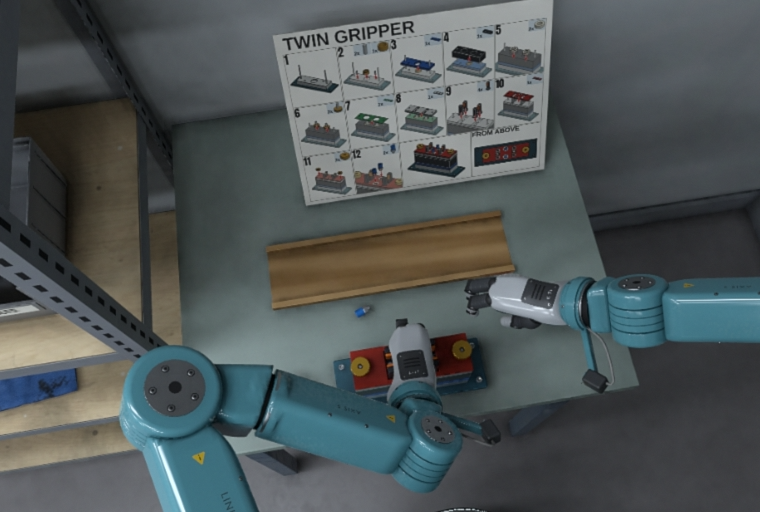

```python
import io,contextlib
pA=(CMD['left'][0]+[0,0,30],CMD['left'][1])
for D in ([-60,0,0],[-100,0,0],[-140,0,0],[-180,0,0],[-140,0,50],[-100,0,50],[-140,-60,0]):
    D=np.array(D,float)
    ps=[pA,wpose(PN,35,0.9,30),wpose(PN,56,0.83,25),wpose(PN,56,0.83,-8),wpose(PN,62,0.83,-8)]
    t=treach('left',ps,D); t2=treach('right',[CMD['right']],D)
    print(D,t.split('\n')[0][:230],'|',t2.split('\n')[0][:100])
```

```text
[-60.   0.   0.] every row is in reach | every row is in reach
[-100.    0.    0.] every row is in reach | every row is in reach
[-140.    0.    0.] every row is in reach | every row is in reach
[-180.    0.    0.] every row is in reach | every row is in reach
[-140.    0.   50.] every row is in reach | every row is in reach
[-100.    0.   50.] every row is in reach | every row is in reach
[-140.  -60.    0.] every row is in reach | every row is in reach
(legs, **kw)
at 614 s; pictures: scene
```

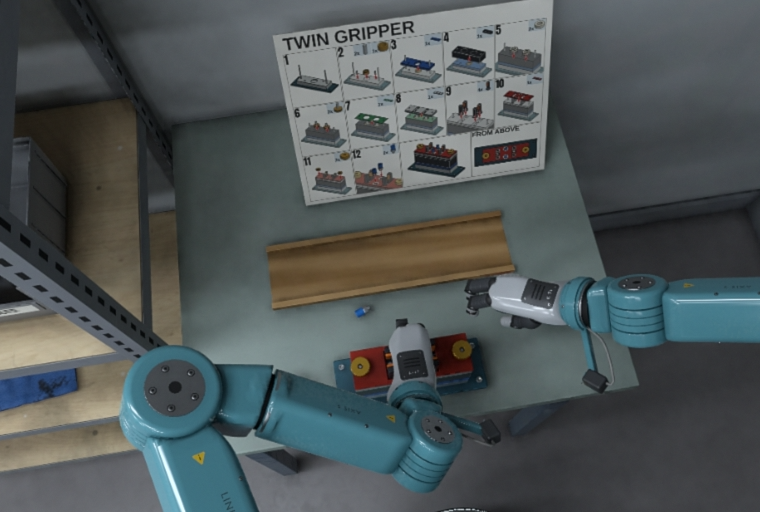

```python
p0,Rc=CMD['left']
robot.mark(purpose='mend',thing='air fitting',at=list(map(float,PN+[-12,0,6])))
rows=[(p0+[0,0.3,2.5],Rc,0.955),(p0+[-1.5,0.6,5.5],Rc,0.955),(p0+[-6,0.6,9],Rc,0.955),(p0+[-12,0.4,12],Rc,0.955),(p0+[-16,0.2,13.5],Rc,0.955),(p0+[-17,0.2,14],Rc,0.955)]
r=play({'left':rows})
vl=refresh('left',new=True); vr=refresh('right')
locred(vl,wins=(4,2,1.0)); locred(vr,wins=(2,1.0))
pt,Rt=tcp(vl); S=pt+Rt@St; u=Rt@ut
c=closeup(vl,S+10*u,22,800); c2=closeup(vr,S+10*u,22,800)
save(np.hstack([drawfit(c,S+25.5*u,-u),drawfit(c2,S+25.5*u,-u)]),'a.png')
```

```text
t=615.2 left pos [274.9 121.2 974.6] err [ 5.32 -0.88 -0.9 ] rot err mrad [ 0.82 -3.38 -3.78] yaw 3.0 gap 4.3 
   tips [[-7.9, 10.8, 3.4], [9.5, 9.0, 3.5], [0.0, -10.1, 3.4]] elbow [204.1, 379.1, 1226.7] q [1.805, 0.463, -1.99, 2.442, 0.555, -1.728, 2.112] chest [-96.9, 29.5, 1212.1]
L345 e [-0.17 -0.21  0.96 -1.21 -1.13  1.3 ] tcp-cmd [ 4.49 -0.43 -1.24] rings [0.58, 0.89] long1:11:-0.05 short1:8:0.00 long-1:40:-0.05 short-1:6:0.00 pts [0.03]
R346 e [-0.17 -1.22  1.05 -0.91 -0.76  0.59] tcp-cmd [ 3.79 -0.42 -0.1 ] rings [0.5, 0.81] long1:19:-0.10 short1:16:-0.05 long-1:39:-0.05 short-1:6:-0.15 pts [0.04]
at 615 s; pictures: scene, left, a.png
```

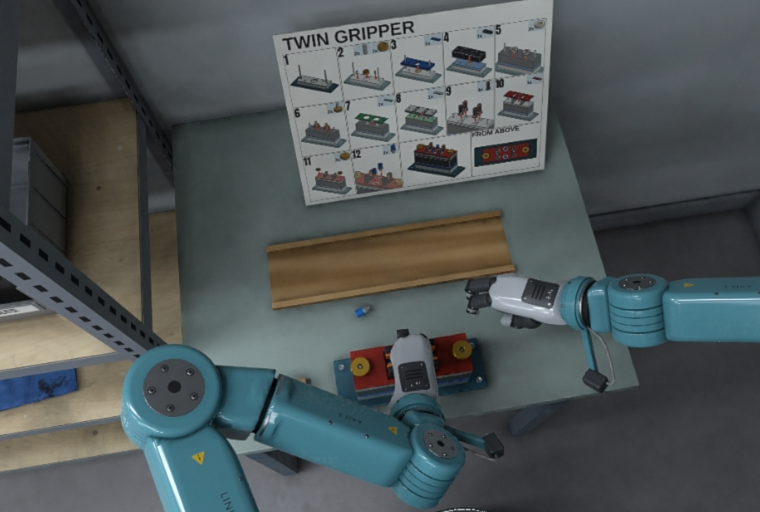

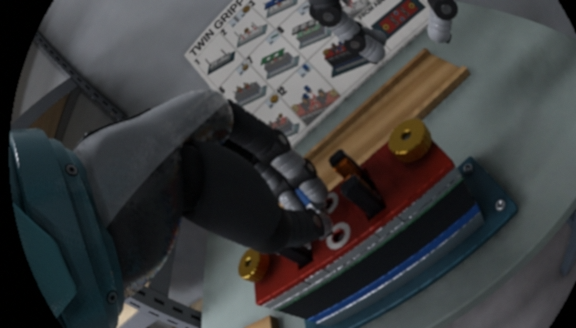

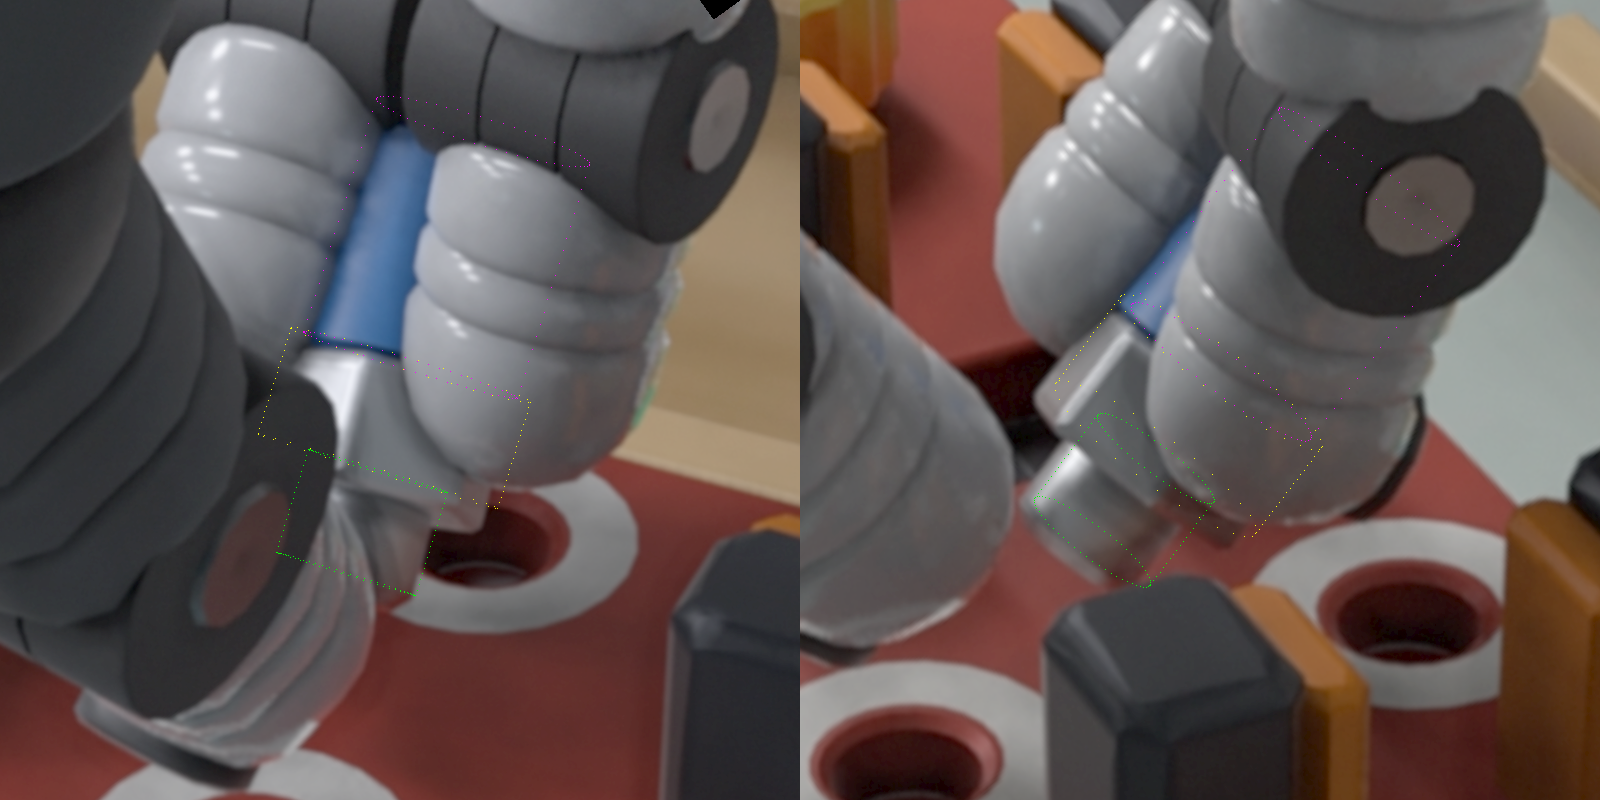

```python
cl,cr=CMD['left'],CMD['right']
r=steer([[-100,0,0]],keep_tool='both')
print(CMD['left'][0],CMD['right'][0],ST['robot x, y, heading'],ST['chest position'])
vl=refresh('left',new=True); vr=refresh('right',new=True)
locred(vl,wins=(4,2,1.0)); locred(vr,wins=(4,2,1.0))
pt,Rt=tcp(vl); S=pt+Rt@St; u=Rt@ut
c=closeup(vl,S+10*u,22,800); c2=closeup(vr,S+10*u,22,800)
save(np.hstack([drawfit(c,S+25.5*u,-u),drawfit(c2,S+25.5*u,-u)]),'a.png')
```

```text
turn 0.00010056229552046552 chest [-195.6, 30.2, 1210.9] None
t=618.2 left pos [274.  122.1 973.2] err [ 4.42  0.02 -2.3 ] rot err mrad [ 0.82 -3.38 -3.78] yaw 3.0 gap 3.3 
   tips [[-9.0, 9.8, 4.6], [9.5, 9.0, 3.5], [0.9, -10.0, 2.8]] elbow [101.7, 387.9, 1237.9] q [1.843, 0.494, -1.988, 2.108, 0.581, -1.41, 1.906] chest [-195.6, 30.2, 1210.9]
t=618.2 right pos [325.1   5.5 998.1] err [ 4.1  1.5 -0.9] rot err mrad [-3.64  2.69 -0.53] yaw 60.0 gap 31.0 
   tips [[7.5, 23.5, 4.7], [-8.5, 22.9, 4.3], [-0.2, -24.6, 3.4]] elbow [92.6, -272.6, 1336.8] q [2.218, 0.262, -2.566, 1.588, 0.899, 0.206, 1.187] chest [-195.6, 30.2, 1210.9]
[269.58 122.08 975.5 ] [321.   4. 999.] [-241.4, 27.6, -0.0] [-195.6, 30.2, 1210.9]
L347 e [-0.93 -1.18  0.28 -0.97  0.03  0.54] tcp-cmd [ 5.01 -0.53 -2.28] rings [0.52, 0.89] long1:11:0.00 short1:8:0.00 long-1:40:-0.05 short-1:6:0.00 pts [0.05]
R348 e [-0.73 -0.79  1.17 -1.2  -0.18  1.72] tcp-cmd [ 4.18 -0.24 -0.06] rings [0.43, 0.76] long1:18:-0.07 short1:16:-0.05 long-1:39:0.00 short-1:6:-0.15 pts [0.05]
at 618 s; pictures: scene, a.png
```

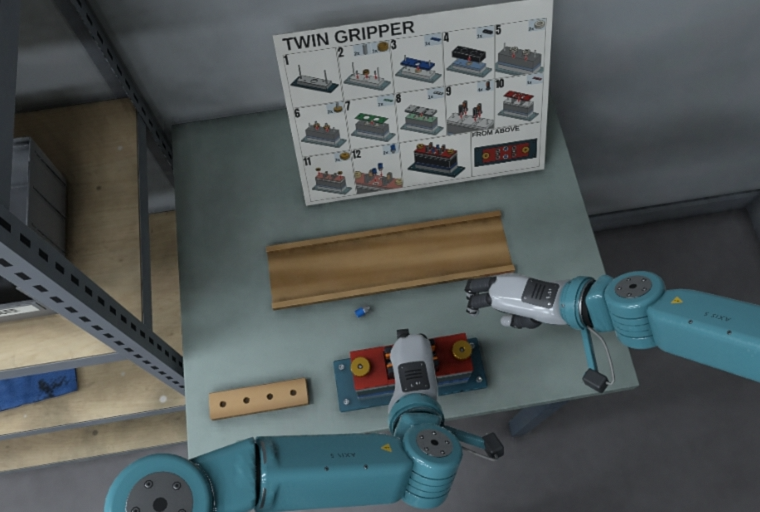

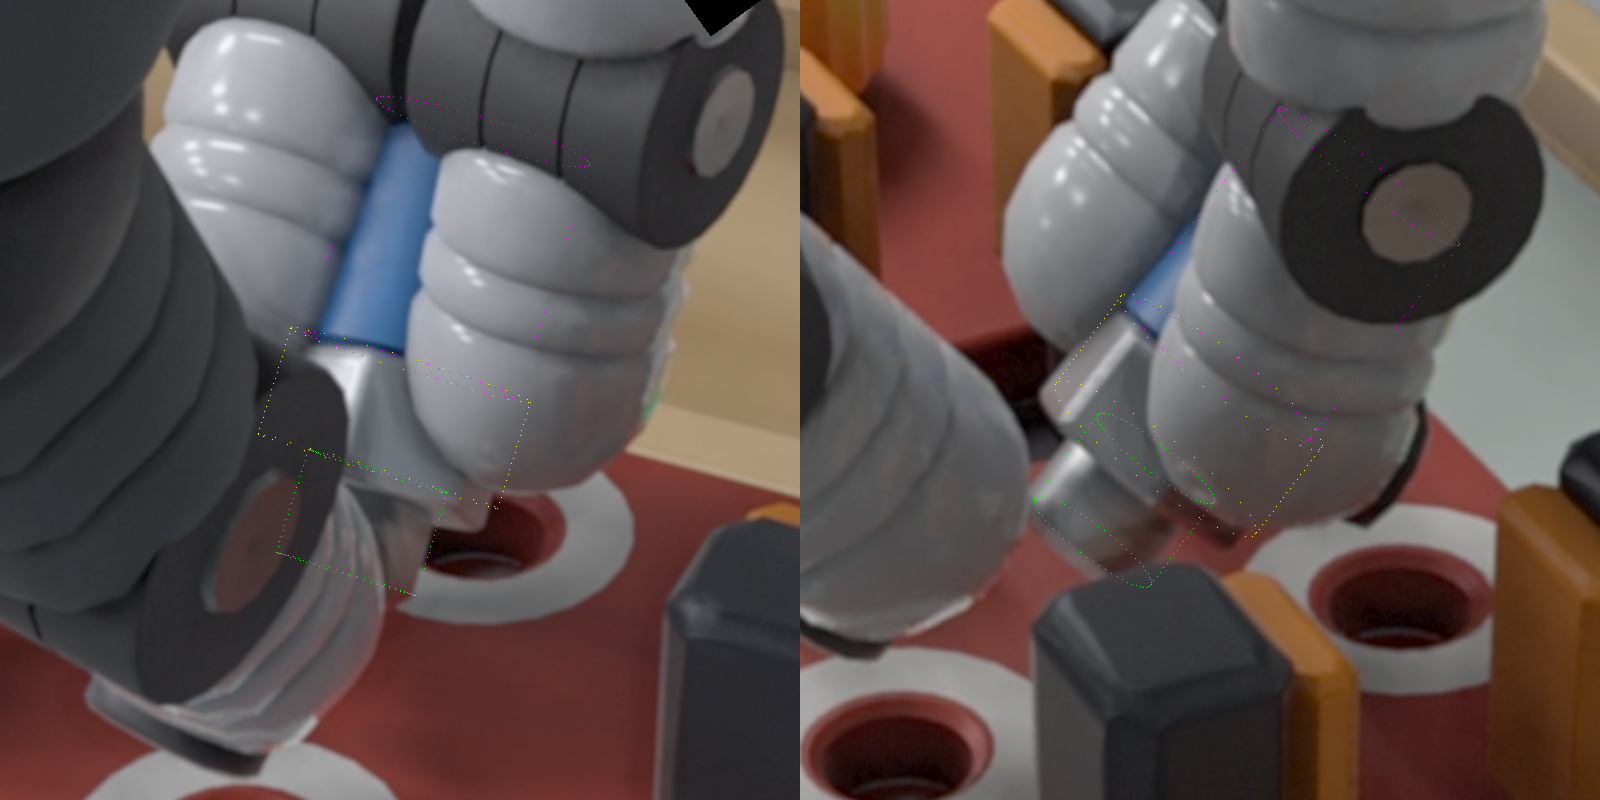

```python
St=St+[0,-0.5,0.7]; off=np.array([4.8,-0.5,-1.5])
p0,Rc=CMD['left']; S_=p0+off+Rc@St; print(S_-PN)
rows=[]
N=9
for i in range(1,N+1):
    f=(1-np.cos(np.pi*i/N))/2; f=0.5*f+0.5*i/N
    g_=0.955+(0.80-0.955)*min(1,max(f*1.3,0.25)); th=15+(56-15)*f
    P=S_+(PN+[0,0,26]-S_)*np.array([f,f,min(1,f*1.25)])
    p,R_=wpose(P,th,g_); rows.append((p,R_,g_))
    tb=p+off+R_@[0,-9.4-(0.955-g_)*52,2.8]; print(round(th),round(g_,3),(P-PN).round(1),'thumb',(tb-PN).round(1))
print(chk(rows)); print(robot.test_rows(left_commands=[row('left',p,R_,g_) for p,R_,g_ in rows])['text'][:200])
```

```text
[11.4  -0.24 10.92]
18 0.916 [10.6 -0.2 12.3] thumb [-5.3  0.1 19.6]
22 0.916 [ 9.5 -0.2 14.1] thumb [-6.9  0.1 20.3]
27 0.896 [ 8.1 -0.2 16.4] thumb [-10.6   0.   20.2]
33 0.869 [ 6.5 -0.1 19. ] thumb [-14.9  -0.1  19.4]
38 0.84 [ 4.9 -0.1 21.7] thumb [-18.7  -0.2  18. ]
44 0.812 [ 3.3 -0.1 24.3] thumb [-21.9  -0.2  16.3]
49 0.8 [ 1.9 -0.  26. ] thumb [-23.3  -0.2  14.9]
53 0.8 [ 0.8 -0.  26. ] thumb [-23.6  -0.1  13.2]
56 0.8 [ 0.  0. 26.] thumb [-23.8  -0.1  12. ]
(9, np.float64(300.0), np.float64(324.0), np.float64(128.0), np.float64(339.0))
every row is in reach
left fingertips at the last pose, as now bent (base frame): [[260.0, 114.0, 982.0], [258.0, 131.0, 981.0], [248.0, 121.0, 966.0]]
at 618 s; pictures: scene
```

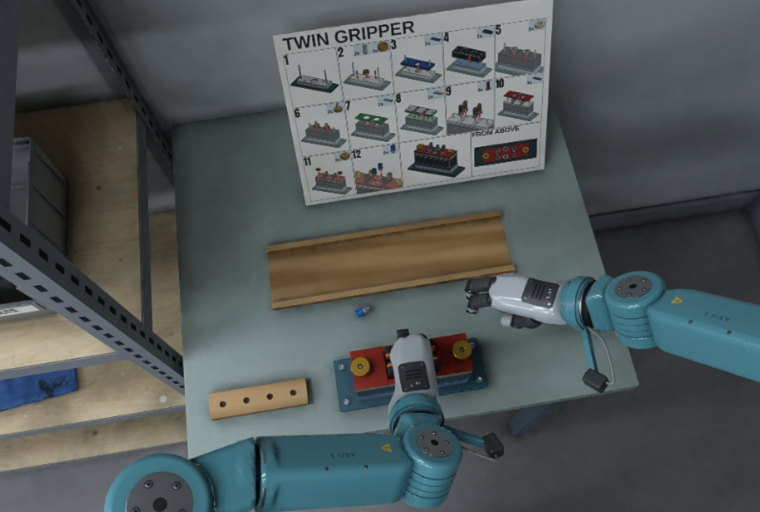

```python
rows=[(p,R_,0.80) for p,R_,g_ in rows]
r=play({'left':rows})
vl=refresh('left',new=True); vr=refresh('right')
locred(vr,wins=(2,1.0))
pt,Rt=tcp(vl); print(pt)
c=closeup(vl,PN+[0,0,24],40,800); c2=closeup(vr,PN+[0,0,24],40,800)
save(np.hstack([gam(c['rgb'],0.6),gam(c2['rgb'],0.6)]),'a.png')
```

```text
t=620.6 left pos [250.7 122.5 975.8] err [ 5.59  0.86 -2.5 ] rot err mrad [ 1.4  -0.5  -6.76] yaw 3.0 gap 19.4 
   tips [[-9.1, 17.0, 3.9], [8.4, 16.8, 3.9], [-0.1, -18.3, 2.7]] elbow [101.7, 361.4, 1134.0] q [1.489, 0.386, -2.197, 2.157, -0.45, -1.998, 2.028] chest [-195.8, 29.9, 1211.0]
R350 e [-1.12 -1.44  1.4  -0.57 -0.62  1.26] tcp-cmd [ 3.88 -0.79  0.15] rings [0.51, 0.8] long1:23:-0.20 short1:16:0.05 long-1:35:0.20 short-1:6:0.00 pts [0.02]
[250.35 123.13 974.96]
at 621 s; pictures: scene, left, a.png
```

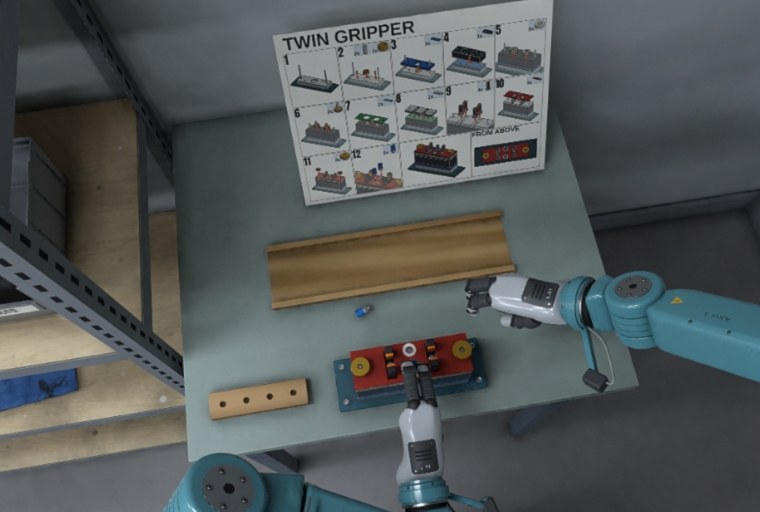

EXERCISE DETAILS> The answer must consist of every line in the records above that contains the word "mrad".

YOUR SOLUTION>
t=615.2 left pos [274.9 121.2 974.6] err [ 5.32 -0.88 -0.9 ] rot err mrad [ 0.82 -3.38 -3.78] yaw 3.0 gap 4.3 
t=618.2 left pos [274.  122.1 973.2] err [ 4.42  0.02 -2.3 ] rot err mrad [ 0.82 -3.38 -3.78] yaw 3.0 gap 3.3 
t=618.2 right pos [325.1   5.5 998.1] err [ 4.1  1.5 -0.9] rot err mrad [-3.64  2.69 -0.53] yaw 60.0 gap 31.0 
t=620.6 left pos [250.7 122.5 975.8] err [ 5.59  0.86 -2.5 ] rot err mrad [ 1.4  -0.5  -6.76] yaw 3.0 gap 19.4 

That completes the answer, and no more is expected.